I think the main thing I have taken from the whole experience is that women are amazing! I always thought we were equal to men, but after giving birth I was like nah, we're actually better. Women haven't been giving birth and breastfeeding since the beginning of time not because it's easy, they've been doing it because they're tough and strong and amazing. No matter how a birth goes, whether it's C section, epidural, natural or whatever, none of it is easy, and we're all goddesses for doing it : )
I recommend Gentle Birthing to everyone - I loved the whole positive, empowering philosophy of it.

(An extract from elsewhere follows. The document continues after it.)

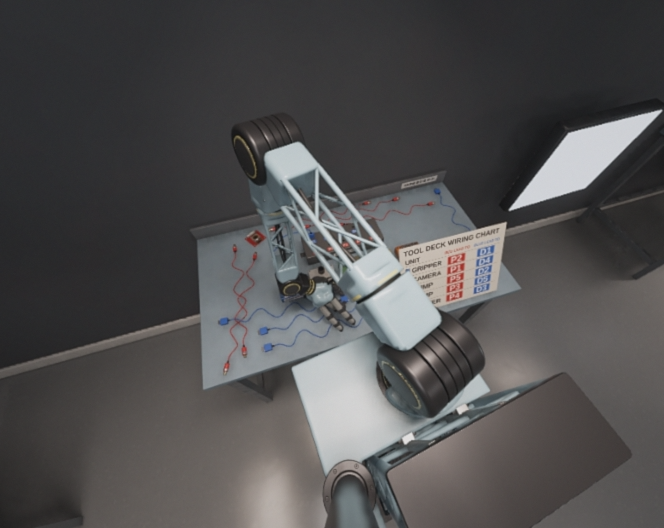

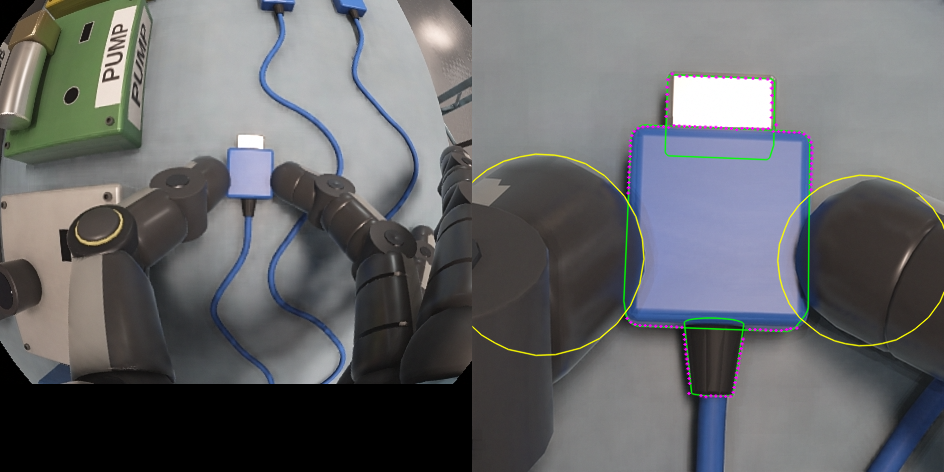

I did it in my own way to some extent - for example, I knew I would want multiple examinations during labour, as I am the type that likes to have all the information, so even though that's not the usual Gentle Birth way I knew it would be my way, and that worked out well for me. I think Gentle Birth is very much a philosophy that you can mould to suit your own situation- that's how I felt about it anyway.
I really loved the course I did back in July of last year, it made me really look forward to the birth and not fear it. Now I definitely did plenty of swearing and shouting during the labour, and I did feel pain and did find it tough, but at no point did I panic or feel afraid, and when I look back on it, it is a very special and treasured memory. I know that's because of all the preparation I did through Gentle Birth, as well as the support of the fantastic Domino midwives. So thank you for my shouty, sweary, crazy, funny and very happy birth... bit of a stretch to call it "gentle", but I guess it was in its own way! It was the most intense, amazing experience of my life and I will value it forever.